Конечно, будучи здравомыслящим человеком, я старалась снять розовые очки и задумывалась о том, с кем именно я буду учиться. Средний возраст абитуриентов был около двадцати пяти лет, то есть, по моим украинским стандартам, вполне себе сложившиеся взрослые личности. Да и видеться я с ними особо не буду, заверяли меня профессора, обучение предполагает индивидуальную работу.

Я всё равно беспокоилась, особенно когда в очередной раз читала о духе, царящем в американских и, в меньшей степени, европейских университетах: там, среди выросших в уюте и обеспеченности студентов, избыточно цвели и медленно вырождались в маразм идеи белого стыда, антирасизма, антикапитализма и ещё десятка анти-измов. Не имея практически никаких реальных жизненных проблем, молодые люди чрезмерно пылко предавались бичеванию Возрождения и его дитяти – западной цивилизации. Что там станется со мной, особой, спящей в обнимку с томиками Айн Ранд и Милтона Фридмана? Но метаться в любом случае было поздно, студенческая жизнь ждала меня, закреплённая подписью и печатью.

И вот, в середине сентября прошлого года я и ещё пара сотен эдаких престарелых новичков  прошли по широким бетонным ступеням внутрь нашей новой alma mater, выслушали всяческие торжественные речи, получили в подарок яркие пакеты с разнообразным хламом (как выяснилось позже, это были продукты творчества студентов-дизайнеров) и наконец отправились в наши ателье. Там-то мои мечты начали сдуваться, как праздничные шарики.

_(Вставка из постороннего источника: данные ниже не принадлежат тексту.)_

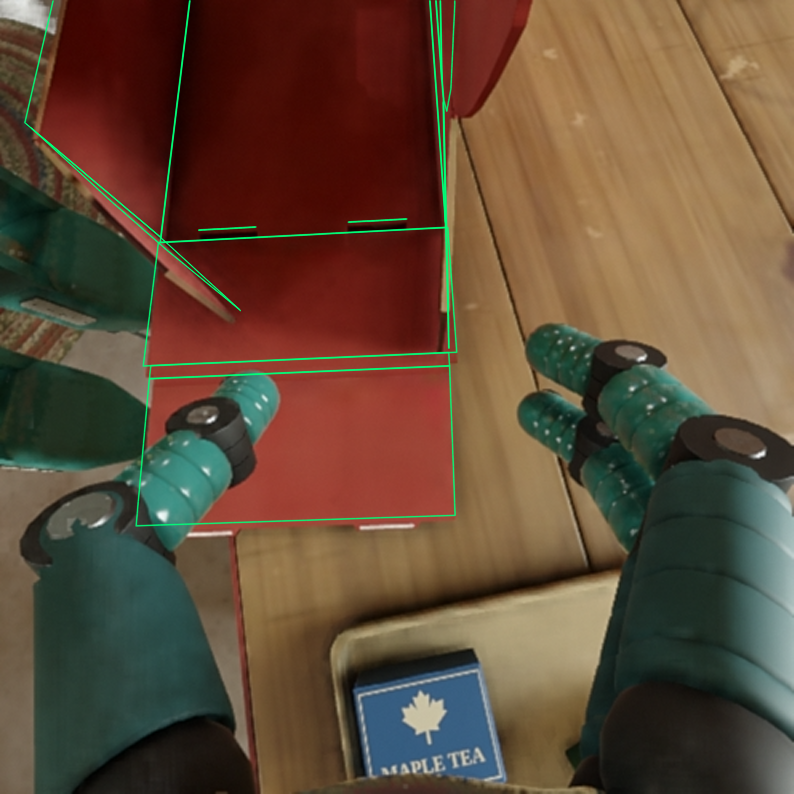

Комната была одна на всех, то есть на двадцать человек. Она была просторная, совершенно новая, как и всё здание школы, и в ней были столешницы, кипа стройных раскладных ножек, стулья, тумбочки и несколько переносных белых ширм. Жалкий суррогат уединения!

Я, грустно сопя, оказалась в дальнем углу и, пока наши родные профессора представлялись и перешучивались, изучала одногруппников. Все они казались моложе меня, некоторые выглядели откровенно странно (как и полагается настоящим артистам), и подавляющее большинство составляли местные.

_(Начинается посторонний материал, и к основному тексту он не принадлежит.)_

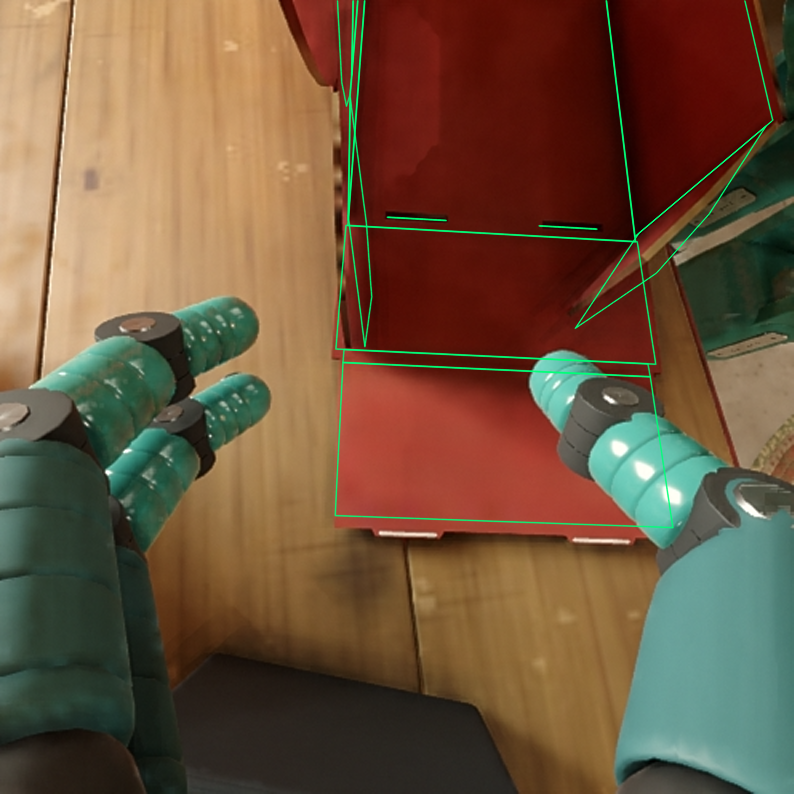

После того, как нам рассказали много всего ненужного, профессора нас покинули, посоветовав уже сейчас начинать обживаться в ателье. К моему облегчению, вслед за профессорами из комнаты вышли почти все одногруппники, за исключением черноволосой девицы с австрийским акцентом и двухметрового юноши со взглядом поэта и густым швейцарским говором.

“Ну что,” – сказала девица, – “давайте двигать!” И потащила одну из столешниц к окну. Я вдруг осознала, что если не забью себе место у этого окна, то точно не выживу в этом столпотворении. И ухватилась за свободную доску. Следующие полчаса мы, как жуки с навозными шариками, катали по комнате всевозможную мебель, выбирая себе по праву первых самые приличные предметы и щедро огораживаясь ширмами. На свежесооружённые места мы положили листки бумаги с нашими именами, и на этом посчитали дело оконченным.

– Жрать хочу! – заявила черноволосая, – Кто со мной?

– Не я, – сказал юноша, – Мне пора.

И вышел, бросив меня наедине с девицей. Она посмотрела на меня в упор и спросила, иду ли я с ней есть. Я малодушно согласилась и потрусила за её энергичной фигурой в кафе.

Мы купили по бутерброду и уселись на улице в тени; вероятность не узнать однокурсницу поближе была практически нулевой, я смирилась и приготовилась общаться.

За несколько минут плотной бомбардировки я рассказала С., откуда я, как давно в Швейцарии, в чём конкретно выражается моё искусство, и как я к нему пришла. После чего делиться своим творческим путём начала она. Вселенная, почему? В первый же день.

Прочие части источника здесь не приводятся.